Sonatina for an Apocalypse: Ping Pong by Park Min-gyu

  • onMarch 28, 2017
  • Vol.35 Spring 2017
  • byJacques Debs
Ping Pong
Tr. Niky Guillon and Kim Inyoung

Two schoolboys are tormented, hazed by a bunch of louts working, in typical cowardly fashion, as a group. Our hero is nicknamed Nail because of the number of times he’s been struck, his companion Moai because his excessively large head evokes an Easter Island statue. Together, they must survive in the insubstantial, dull setting of their neighborhood in a South Korean town. They take refuge from their tormentors in a vacant lot, in the middle of which a ping-pong table asserts its presence. The French former world champion, Sécretin, introduces them to the subtleties of this game, which he believes somehow to lay at the origin of the world. After numerous setbacks our two schoolboys must play an epic game against opponents from the planet Ping Pong, which has become embedded in their own. The fate of humanity depends on the outcome of the match. Our two heroes are allowed to enlist the aid of famous figures; Nail chooses the mountaineer Reinhold Messner, while Moai plumps for Malcolm X.

So begins an epic match on which everyone’s fate depends.

A muted, almost characterless South Korea forms the backdrop for a sketch that could have been anodyne, banal even, but which Park Min-gyu turns into a tragicomic farce. Park takes this sordid social reality and, through his alchemic style, purifies it to leave us with the quintessence of the human soul in its barest form. Park’s writing is a world unto itself—an entelechy with its own codes, rules, ciphers, and magic keys. We move through this startling new universe, seen through the eyes of the soul, via the “I” of the hero, and cross the multiple dimensions of unknown continents. Worlds are no longer clearly separated; an abrupt change of scene may take us from Nail’s miserable neighborhood to the outer limits of the cosmos, or from the local grocery to the abyssal plains of a celestial ocean.

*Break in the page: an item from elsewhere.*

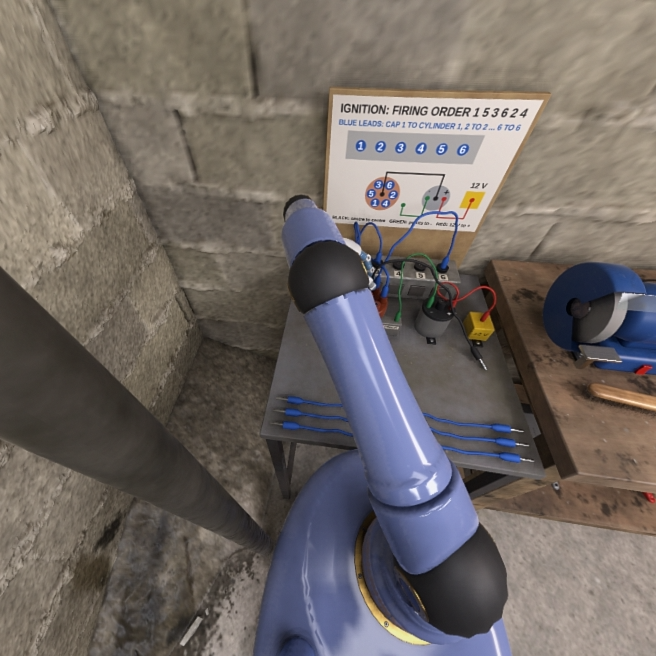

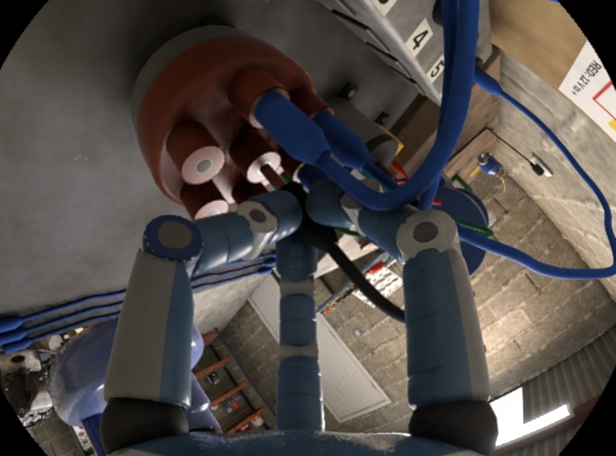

Park plays with the limits of our perception, taking us on a voyage through the stars where Homeric twists alternate with moments of untold and unexpected tenderness.

Ping Pong presents a world of overlapping narratives that we are free to discover, provided that we return to the condition of stardust waiting to be born in the womb of the first human being. Our two heroes are constantly brought into contact with Genesis, the Apocalypse, and all the catastrophes in between. They are the dragons and archangels who carry, on their tails and wings, the torments and hopes of a world wracked by crime, a primitive lifeform condemned to monstrosity despite its capacity for brilliance. They are the champions in an eschatological combat, a final battle in which we are at once the gladiators, the spectators and the gods weeping over the forlorn human race.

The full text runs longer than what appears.